L'historien François Furet en parle comme « l’un des documents les plus forts et les plus mystérieux sur la France et son histoire »20 car il est difficile d'expliquer ces disparités. Pourtant, les travaux statistiques et cartographiques de l'historien Timothy Tackett dans La Révolution, l’Église, la France en 1986 démontrent que cette carte reproduit le clivage entre clergé réfractaire et clergé jureur opéré en juillet 1790 lors de la promulgation de la Constitution civile du clergé21. Les régions dont le clergé a majoritairement refusé cette Constitution ne sont pas directement opposées à la Révolution mais refusent l'extension et l'homogénéisation du pouvoir central, qualifiées plus tard de jacobinisme et au xixe siècle, l'Église s'est surtout voulue l'héritière des prêtres réfractaires de ces trois pôles majeurs que sont le Grand Ouest, l'Est lorrain, alsacien ou jurassien, et le rebord sud-est du Massif central, auxquels s’ajoutent des pôles secondaires dans le Nord, une partie de la Savoie et le Pays basque22. Ce sont des « régions périphériques qui jouissaient de certaines prérogatives (l'Alsace, la Lorraine et la Franche-Comté avaient appartenu au Saint-Empire romain germanique ; l'Artois et la Flandre bénéficiaient de libertés urbaines ; des parlements locaux existaient en Bretagne et dans le Languedoc)23 ». La distribution périphérique de ces régions montre qu'elles sont devenues les « paroisses chrétiennes » de la carte de Boulard21.
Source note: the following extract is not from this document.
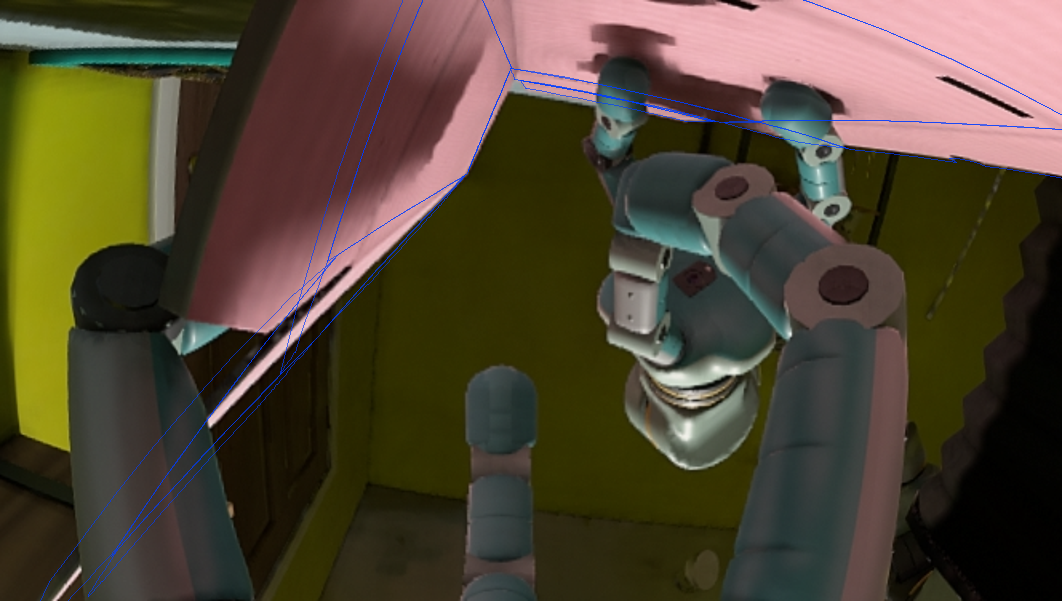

La carte de Tackett du partage clergé réfractaire/clergé jureur en 1790-1791 a engendré la carte de Boulard sur la pratique religieuse en 1947, les deux se révélant assez structurantes de l'histoire de France. Ainsi, l'intensité de la pratique catholique et l'intensité du vote de droite a un fondement géographique24,25. Ce clivage entraîne « une géographie spirituelle et idéologique de la France qui se traduira tout au long du xixe siècle par la polarisation des factions cléricales et anti-cléricales et se prolongera dans la géographie électorale du xxe siècle jusque dans les 197026 ». Ces cartes montrent également « la forte ressemblance entre, d'une part, les variations départementales du niveau de la fécondité et du modèle de nuptialité et, d'autre part, la géographie de la sécularisation27 ».